In vielen Berufen ist Zuhören enorm wichtig.

Sylvia Löhken, Autorin und Sprachwissenschaftlerin

Auch in Jobs, in denen man nicht ständig von Menschen umgeben ist, sind introvertierte Charaktermerkmale von Vorteil - beispielsweise Berufe in der Wissenschaft oder in Bibliotheken.

Was kann introvertierten Menschen im Arbeitsleben helfen?
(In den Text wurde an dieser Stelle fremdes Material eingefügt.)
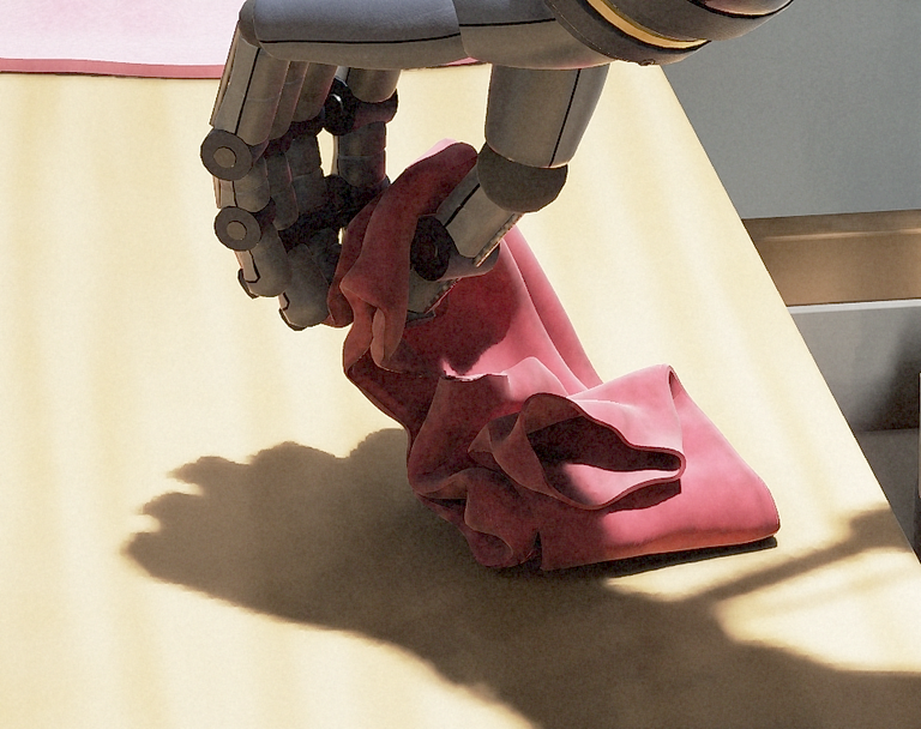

Teilweise kann man als introvertierte Person selbst Strategien entwickeln, um in herausfordernden Situationen besser zurechtzukommen. Anstelle von Netzwerktreffen in großen Gruppen liegt vielen Introvertierten das Eins-zu-Eins-Gespräch besser. Eine Methode sei, sich auf Veranstaltungen vorab mit einer Kollegin oder einem Kollegen zu verabreden, sagt Melina Royer, die Jobcoachings für Introvertierte anbietet. Soziale Ängste könne man Stück für Stück überwinden, indem man zum Beispiel übt, im Gespräch mit Arbeitskollegen Blickkontakt zu halten.
Zu viele Gespräche und Trubel können Introvertierte erschöpfen. Deshalb kann es für sie hilfreich sein, im Homeoffice zu arbeiten oder ab und zu vom Großraum in ein leeres Büro zu wechseln.
Die Psychologin Petra Kemter-Hofmann plädiert aber auch an Führungskräfte, die Leistungen von introvertierten Mitarbeitenden im Team sichtbar zu machen. Introvertierte selbst machen auf ihre Erfolge eher nicht lautstark aufmerksam. Deshalb könnten Chefinnen und Chefs sie etwa in Teammeetings öffentlich loben, so die Psychologin. Und auch extrovertiertere Teammitglieder hätten die Möglichkeit, die Arbeit einer ruhigeren Person hervorzuheben. „Denn die wird selber nicht zwingend sagen: Hoppla, da bin ich und das habe ich gemacht."